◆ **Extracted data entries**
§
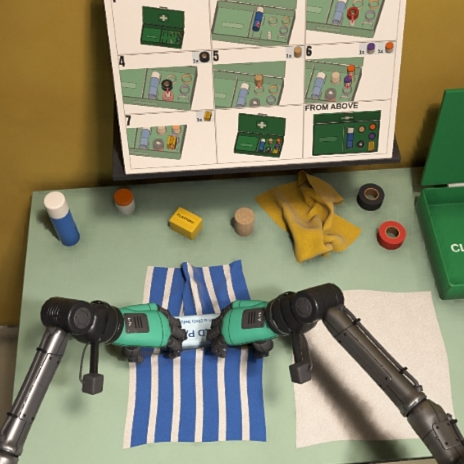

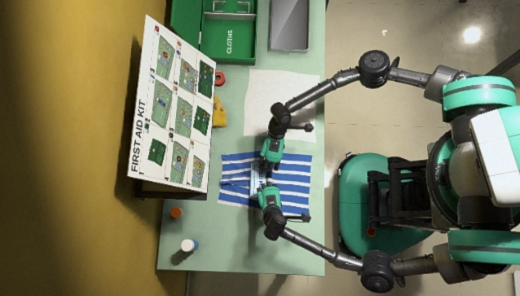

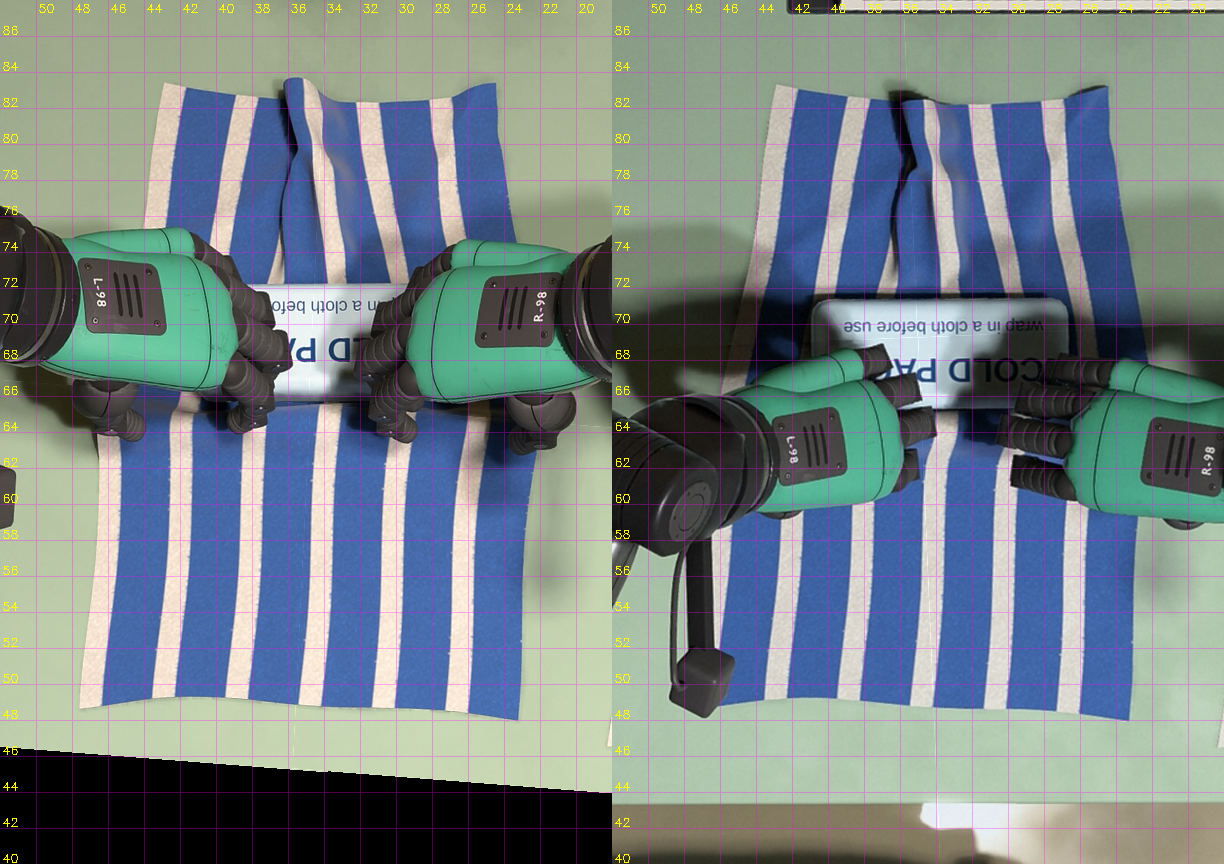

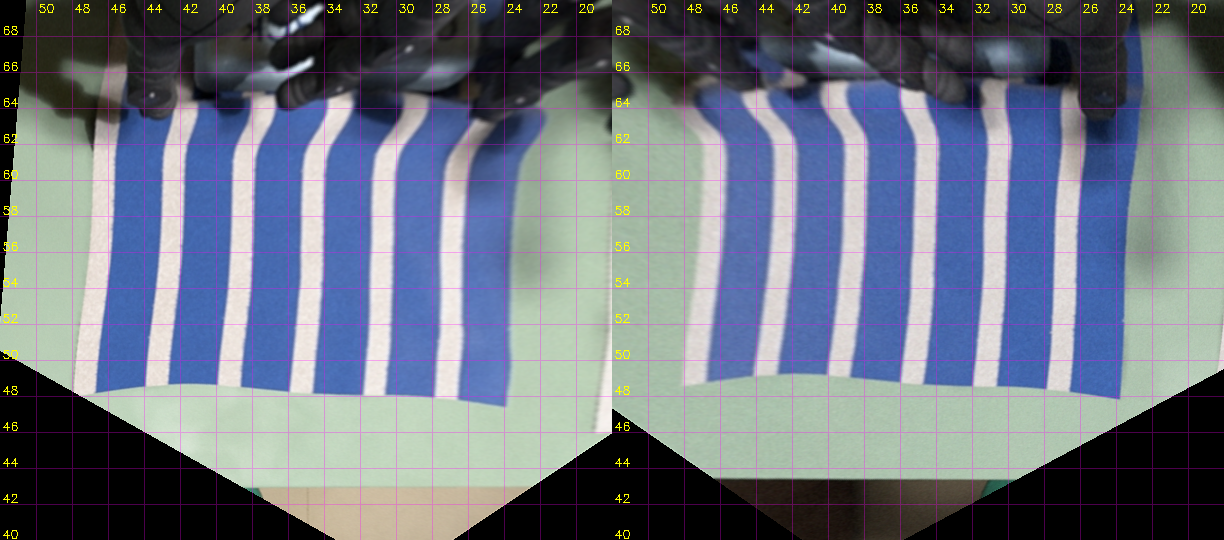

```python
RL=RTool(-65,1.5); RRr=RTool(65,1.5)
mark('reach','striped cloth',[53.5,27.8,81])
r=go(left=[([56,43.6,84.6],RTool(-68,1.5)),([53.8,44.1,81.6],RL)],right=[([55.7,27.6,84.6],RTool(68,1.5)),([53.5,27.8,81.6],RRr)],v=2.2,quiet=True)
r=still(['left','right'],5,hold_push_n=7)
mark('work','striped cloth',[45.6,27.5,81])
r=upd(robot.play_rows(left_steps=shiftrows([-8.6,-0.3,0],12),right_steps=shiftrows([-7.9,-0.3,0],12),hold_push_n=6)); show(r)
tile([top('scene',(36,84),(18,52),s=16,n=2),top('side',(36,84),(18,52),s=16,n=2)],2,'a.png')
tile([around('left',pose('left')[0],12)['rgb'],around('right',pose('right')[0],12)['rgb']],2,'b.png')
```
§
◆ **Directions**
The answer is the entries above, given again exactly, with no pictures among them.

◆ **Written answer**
```python
RL=RTool(-65,1.5); RRr=RTool(65,1.5)
mark('reach','striped cloth',[53.5,27.8,81])
r=go(left=[([56,43.6,84.6],RTool(-68,1.5)),([53.8,44.1,81.6],RL)],right=[([55.7,27.6,84.6],RTool(68,1.5)),([53.5,27.8,81.6],RRr)],v=2.2,quiet=True)
r=still(['left','right'],5,hold_push_n=7)
mark('work','striped cloth',[45.6,27.5,81])
r=upd(robot.play_rows(left_steps=shiftrows([-8.6,-0.3,0],12),right_steps=shiftrows([-7.9,-0.3,0],12),hold_push_n=6)); show(r)
tile([top('scene',(36,84),(18,52),s=16,n=2),top('side',(36,84),(18,52),s=16,n=2)],2,'a.png')
tile([around('left',pose('left')[0],12)['rgb'],around('right',pose('right')[0],12)['rgb']],2,'b.png')
```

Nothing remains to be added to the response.